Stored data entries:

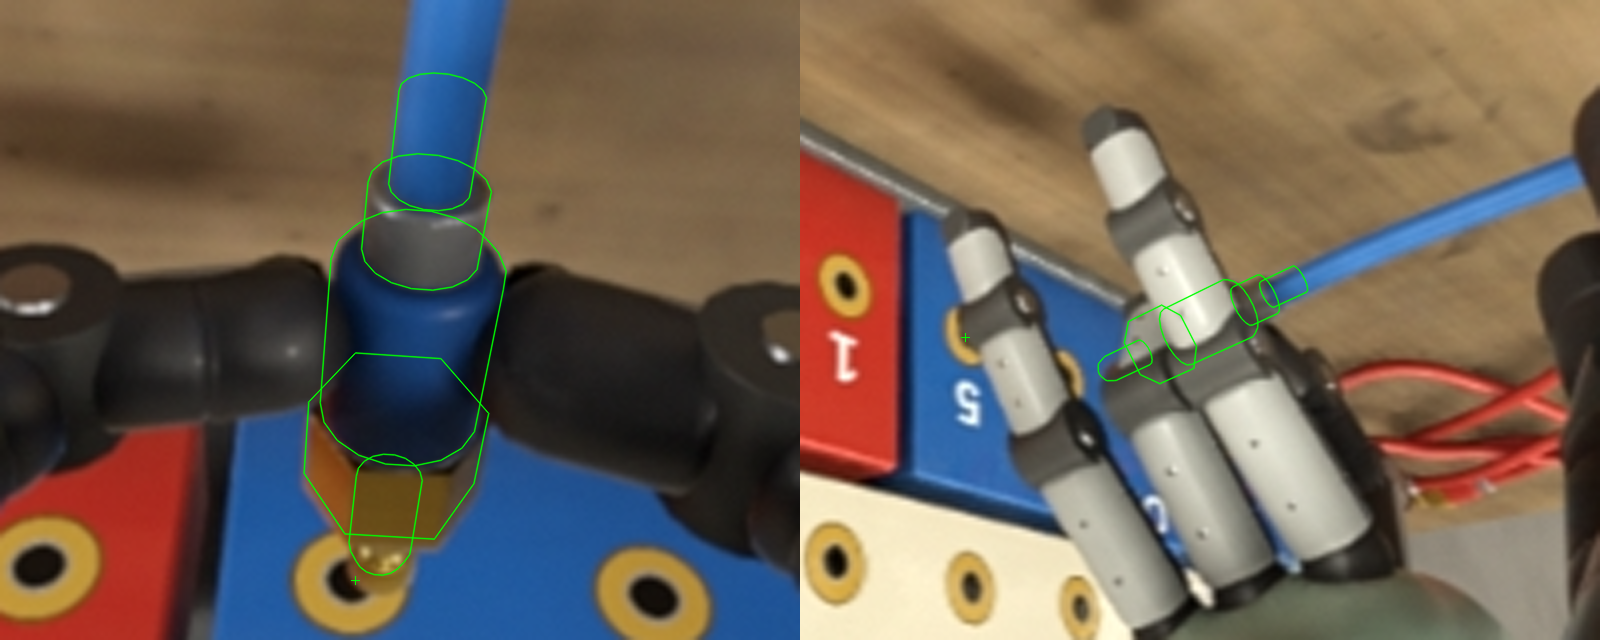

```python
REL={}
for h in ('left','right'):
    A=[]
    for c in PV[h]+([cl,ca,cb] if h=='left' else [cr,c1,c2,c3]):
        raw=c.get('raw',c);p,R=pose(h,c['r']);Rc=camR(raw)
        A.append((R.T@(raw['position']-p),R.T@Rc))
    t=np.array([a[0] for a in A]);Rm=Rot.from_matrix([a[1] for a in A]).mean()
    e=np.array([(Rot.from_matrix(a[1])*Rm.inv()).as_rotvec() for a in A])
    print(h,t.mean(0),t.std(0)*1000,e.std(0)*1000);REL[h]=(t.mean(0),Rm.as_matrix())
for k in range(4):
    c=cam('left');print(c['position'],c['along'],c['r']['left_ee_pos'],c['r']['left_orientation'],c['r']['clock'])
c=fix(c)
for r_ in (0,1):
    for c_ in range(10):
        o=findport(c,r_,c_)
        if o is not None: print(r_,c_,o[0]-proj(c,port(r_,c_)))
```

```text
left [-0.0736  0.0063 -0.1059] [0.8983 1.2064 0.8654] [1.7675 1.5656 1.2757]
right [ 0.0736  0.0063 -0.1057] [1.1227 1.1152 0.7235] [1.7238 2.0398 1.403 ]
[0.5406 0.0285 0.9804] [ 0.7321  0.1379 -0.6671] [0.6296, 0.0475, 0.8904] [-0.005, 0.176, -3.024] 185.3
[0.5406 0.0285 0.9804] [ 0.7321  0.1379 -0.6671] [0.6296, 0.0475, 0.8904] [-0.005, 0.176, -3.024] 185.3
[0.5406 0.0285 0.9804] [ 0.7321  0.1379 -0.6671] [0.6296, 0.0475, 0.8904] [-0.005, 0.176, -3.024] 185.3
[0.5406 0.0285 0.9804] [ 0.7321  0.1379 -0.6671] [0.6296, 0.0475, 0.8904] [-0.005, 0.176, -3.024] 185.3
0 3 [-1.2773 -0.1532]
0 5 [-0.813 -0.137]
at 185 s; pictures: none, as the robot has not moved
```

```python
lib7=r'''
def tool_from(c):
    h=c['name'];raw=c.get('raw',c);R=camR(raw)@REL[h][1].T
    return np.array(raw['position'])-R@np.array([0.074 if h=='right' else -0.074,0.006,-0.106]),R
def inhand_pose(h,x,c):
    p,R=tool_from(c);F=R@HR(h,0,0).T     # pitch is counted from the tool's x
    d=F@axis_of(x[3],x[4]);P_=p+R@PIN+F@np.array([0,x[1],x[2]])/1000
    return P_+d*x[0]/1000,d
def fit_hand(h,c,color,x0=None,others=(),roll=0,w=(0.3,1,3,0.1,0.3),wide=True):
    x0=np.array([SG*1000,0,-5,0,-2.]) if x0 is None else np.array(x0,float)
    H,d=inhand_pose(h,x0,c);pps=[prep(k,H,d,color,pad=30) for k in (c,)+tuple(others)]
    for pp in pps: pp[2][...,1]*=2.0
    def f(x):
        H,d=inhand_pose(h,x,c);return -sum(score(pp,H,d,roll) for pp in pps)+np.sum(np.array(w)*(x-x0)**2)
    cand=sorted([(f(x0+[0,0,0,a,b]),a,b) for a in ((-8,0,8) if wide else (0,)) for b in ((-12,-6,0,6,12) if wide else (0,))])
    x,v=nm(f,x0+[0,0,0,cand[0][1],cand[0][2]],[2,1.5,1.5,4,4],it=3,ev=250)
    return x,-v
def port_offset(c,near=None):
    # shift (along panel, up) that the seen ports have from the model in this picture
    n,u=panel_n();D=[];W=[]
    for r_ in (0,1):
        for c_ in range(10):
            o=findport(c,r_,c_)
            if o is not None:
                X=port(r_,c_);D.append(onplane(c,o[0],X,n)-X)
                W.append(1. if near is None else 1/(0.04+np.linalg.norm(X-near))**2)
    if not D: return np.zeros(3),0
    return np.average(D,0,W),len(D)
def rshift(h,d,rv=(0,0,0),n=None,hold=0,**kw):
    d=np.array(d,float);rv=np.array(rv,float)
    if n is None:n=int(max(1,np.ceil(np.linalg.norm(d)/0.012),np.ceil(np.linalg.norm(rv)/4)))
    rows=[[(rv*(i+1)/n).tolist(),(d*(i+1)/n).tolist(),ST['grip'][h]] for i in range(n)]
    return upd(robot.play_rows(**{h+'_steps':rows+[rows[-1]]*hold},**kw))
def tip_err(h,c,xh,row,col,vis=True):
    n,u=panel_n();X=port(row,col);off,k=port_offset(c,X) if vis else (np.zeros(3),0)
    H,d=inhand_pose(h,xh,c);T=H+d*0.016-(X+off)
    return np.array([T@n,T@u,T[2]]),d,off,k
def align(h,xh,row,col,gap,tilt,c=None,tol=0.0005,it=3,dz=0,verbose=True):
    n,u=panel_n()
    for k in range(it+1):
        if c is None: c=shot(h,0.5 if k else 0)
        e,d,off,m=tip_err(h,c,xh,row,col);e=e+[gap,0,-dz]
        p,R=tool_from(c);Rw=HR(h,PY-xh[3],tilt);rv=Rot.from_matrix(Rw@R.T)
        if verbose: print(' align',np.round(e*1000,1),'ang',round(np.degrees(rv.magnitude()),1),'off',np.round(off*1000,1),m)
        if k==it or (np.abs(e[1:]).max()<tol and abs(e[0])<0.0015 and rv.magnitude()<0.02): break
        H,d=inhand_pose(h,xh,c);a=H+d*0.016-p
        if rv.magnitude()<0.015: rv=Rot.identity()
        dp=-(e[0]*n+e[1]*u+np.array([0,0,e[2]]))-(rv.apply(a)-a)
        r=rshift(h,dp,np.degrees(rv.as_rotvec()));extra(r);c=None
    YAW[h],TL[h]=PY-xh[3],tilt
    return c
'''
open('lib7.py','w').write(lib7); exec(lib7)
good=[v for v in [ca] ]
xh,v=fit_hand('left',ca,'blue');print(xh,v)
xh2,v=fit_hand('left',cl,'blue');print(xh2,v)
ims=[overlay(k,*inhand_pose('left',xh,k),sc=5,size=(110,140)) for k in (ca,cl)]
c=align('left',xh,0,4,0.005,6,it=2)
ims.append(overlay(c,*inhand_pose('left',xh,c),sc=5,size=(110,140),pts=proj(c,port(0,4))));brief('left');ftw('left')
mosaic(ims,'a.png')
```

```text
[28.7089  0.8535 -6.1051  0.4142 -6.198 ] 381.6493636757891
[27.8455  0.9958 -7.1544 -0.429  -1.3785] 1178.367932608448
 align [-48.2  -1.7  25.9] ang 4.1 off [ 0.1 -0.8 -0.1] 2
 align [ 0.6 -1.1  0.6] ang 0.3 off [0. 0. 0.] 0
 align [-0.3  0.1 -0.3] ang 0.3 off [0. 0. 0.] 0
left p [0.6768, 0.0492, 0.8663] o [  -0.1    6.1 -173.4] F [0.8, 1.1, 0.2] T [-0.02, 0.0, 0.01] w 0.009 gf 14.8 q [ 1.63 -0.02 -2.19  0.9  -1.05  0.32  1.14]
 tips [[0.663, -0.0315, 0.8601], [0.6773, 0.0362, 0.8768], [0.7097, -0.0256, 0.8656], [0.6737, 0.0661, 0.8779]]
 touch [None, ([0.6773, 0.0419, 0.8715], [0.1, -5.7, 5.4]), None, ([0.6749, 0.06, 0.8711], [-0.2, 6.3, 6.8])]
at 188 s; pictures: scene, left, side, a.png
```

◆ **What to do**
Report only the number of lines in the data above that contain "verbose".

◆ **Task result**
2